Hahahaha! Just kidding! There is no chance whatsoever that there are any Democratic Senators like that in Congress today, and no GOP Senators with such courage and integrity either, if the roles were reversed.
I’ll close with the comment by Sachs, who is the Antonin Scalia Professor of Law at Harvard Law School, in response to the inevitable protests that the Constitutional objection to Butler’s appointment is just “a technicality.” “We should all remember the dictum of the late Judge James Clinkscales Hill, when a lawyer in front of him referred to a rule as a “technicality,” he writes. “‘Counselor, a wise old judge once said to me: “A ‘technicality’ is another word for a rule of law on which you lose. A rule of law on which you win is a ‘cornerstone of justice.'”

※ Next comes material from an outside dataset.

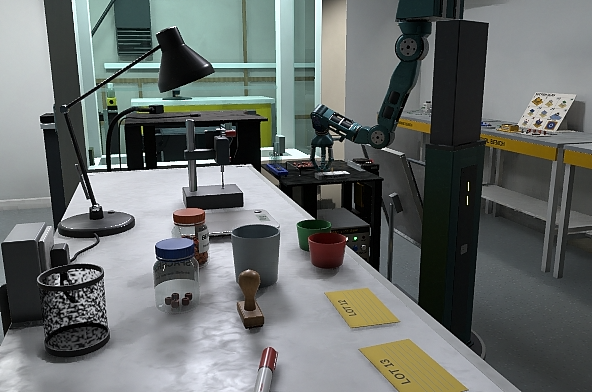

I don’t know. I think Rand Paul might do it. There are a few other GOP senators I think might want to, but lack the backbone to do such a thing.
Yup. I was wondering about Paul even as I wrote that. He’s the only one who would get at least 50-50 odds from me.

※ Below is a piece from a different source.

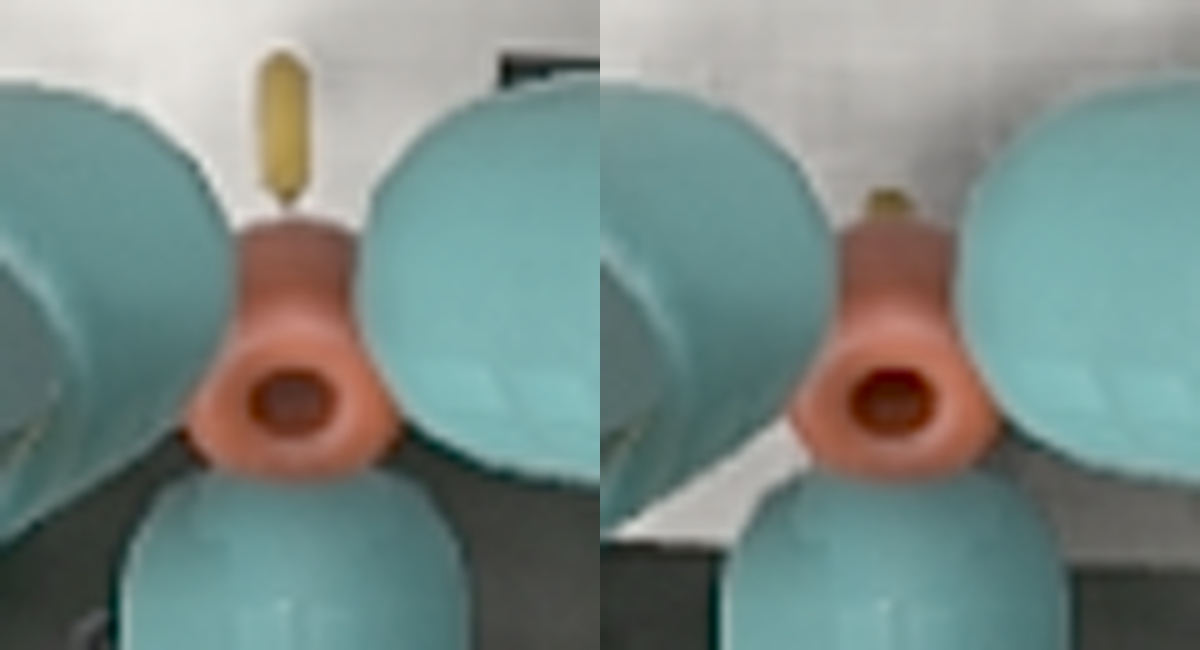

This appointment is SUCH an inside baseball move. Appoint a political consultant to the Senate! You’re kidding. And worse, she’s also a former SEIU organizer. Next, we’ll have an AFGE rep in the Senate. The unions will control the federal government the way they control municipal and state governments. Great. We’ll have Senators and Congress people unionizing Congress. The Senate can go on strike for better pay and benefits and a four day work week.
I predicted ( albeit only to my wife) that he would find a black, lesbian woman to fill the role. I allowed for a black transwoman as a possibility. However, I did not foresee that he would go to the other coast for his selection.